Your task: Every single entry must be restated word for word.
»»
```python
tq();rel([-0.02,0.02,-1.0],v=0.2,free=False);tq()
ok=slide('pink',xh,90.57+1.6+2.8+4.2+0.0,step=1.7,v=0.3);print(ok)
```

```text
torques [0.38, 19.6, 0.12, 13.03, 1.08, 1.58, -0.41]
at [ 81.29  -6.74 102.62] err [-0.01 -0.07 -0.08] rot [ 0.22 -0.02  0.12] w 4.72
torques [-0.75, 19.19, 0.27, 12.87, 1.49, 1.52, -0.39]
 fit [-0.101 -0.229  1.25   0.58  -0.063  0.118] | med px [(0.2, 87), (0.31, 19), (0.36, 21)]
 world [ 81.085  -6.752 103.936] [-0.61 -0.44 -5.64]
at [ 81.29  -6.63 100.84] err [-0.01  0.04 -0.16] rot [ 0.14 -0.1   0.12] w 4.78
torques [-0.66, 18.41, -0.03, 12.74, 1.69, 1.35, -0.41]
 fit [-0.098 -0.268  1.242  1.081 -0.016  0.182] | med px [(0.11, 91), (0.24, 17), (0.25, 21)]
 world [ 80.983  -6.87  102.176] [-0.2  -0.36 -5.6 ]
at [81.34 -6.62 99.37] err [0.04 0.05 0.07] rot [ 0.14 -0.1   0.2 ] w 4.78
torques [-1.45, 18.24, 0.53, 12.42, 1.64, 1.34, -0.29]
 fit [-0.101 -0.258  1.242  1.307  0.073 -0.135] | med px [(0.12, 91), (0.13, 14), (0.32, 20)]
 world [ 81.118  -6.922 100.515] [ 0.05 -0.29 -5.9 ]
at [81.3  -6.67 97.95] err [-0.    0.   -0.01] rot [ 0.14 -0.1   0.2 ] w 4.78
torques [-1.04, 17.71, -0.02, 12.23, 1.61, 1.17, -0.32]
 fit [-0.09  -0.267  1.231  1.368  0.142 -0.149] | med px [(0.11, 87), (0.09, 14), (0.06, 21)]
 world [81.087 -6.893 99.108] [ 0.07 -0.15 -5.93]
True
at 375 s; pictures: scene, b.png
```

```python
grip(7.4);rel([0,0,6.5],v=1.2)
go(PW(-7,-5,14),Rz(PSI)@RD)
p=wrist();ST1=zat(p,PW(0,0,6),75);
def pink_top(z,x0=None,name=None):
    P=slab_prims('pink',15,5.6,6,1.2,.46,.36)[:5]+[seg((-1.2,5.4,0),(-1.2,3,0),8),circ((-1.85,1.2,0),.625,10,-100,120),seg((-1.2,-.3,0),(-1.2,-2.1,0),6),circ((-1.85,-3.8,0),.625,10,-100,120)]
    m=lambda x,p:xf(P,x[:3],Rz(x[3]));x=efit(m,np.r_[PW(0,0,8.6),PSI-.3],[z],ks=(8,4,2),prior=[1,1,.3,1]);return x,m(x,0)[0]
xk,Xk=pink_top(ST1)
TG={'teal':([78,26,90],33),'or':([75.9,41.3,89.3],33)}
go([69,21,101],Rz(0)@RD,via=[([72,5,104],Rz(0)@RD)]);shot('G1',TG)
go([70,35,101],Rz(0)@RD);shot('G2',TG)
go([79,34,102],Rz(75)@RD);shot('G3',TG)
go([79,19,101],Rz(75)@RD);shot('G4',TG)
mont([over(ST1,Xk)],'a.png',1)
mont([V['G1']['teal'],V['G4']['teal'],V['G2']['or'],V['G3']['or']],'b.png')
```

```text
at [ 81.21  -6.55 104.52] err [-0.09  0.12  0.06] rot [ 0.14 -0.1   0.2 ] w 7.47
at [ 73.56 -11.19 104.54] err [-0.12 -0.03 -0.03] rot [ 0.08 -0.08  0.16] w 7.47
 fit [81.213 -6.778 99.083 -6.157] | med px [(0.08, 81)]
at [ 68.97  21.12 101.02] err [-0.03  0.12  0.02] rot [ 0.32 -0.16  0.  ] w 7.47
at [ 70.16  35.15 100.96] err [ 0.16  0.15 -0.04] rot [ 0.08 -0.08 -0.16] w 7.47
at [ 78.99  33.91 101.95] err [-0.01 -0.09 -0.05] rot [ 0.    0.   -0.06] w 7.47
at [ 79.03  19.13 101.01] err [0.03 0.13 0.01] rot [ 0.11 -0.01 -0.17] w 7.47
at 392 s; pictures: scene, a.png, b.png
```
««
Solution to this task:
```python
tq();rel([-0.02,0.02,-1.0],v=0.2,free=False);tq()
ok=slide('pink',xh,90.57+1.6+2.8+4.2+0.0,step=1.7,v=0.3);print(ok)
```

```text
torques [0.38, 19.6, 0.12, 13.03, 1.08, 1.58, -0.41]
at [ 81.29  -6.74 102.62] err [-0.01 -0.07 -0.08] rot [ 0.22 -0.02  0.12] w 4.72
torques [-0.75, 19.19, 0.27, 12.87, 1.49, 1.52, -0.39]
 fit [-0.101 -0.229  1.25   0.58  -0.063  0.118] | med px [(0.2, 87), (0.31, 19), (0.36, 21)]
 world [ 81.085  -6.752 103.936] [-0.61 -0.44 -5.64]
at [ 81.29  -6.63 100.84] err [-0.01  0.04 -0.16] rot [ 0.14 -0.1   0.12] w 4.78
torques [-0.66, 18.41, -0.03, 12.74, 1.69, 1.35, -0.41]
 fit [-0.098 -0.268  1.242  1.081 -0.016  0.182] | med px [(0.11, 91), (0.24, 17), (0.25, 21)]
 world [ 80.983  -6.87  102.176] [-0.2  -0.36 -5.6 ]
at [81.34 -6.62 99.37] err [0.04 0.05 0.07] rot [ 0.14 -0.1   0.2 ] w 4.78
torques [-1.45, 18.24, 0.53, 12.42, 1.64, 1.34, -0.29]
 fit [-0.101 -0.258  1.242  1.307  0.073 -0.135] | med px [(0.12, 91), (0.13, 14), (0.32, 20)]
 world [ 81.118  -6.922 100.515] [ 0.05 -0.29 -5.9 ]
at [81.3  -6.67 97.95] err [-0.    0.   -0.01] rot [ 0.14 -0.1   0.2 ] w 4.78
torques [-1.04, 17.71, -0.02, 12.23, 1.61, 1.17, -0.32]
 fit [-0.09  -0.267  1.231  1.368  0.142 -0.149] | med px [(0.11, 87), (0.09, 14), (0.06, 21)]
 world [81.087 -6.893 99.108] [ 0.07 -0.15 -5.93]
True
at 375 s; pictures: scene, b.png
```

```python
grip(7.4);rel([0,0,6.5],v=1.2)
go(PW(-7,-5,14),Rz(PSI)@RD)
p=wrist();ST1=zat(p,PW(0,0,6),75);
def pink_top(z,x0=None,name=None):
    P=slab_prims('pink',15,5.6,6,1.2,.46,.36)[:5]+[seg((-1.2,5.4,0),(-1.2,3,0),8),circ((-1.85,1.2,0),.625,10,-100,120),seg((-1.2,-.3,0),(-1.2,-2.1,0),6),circ((-1.85,-3.8,0),.625,10,-100,120)]
    m=lambda x,p:xf(P,x[:3],Rz(x[3]));x=efit(m,np.r_[PW(0,0,8.6),PSI-.3],[z],ks=(8,4,2),prior=[1,1,.3,1]);return x,m(x,0)[0]
xk,Xk=pink_top(ST1)
TG={'teal':([78,26,90],33),'or':([75.9,41.3,89.3],33)}
go([69,21,101],Rz(0)@RD,via=[([72,5,104],Rz(0)@RD)]);shot('G1',TG)
go([70,35,101],Rz(0)@RD);shot('G2',TG)
go([79,34,102],Rz(75)@RD);shot('G3',TG)
go([79,19,101],Rz(75)@RD);shot('G4',TG)
mont([over(ST1,Xk)],'a.png',1)
mont([V['G1']['teal'],V['G4']['teal'],V['G2']['or'],V['G3']['or']],'b.png')
```

```text
at [ 81.21  -6.55 104.52] err [-0.09  0.12  0.06] rot [ 0.14 -0.1   0.2 ] w 7.47
at [ 73.56 -11.19 104.54] err [-0.12 -0.03 -0.03] rot [ 0.08 -0.08  0.16] w 7.47
 fit [81.213 -6.778 99.083 -6.157] | med px [(0.08, 81)]
at [ 68.97  21.12 101.02] err [-0.03  0.12  0.02] rot [ 0.32 -0.16  0.  ] w 7.47
at [ 70.16  35.15 100.96] err [ 0.16  0.15 -0.04] rot [ 0.08 -0.08 -0.16] w 7.47
at [ 78.99  33.91 101.95] err [-0.01 -0.09 -0.05] rot [ 0.    0.   -0.06] w 7.47
at [ 79.03  19.13 101.01] err [0.03 0.13 0.01] rot [ 0.11 -0.01 -0.17] w 7.47
at 392 s; pictures: scene, a.png, b.png
```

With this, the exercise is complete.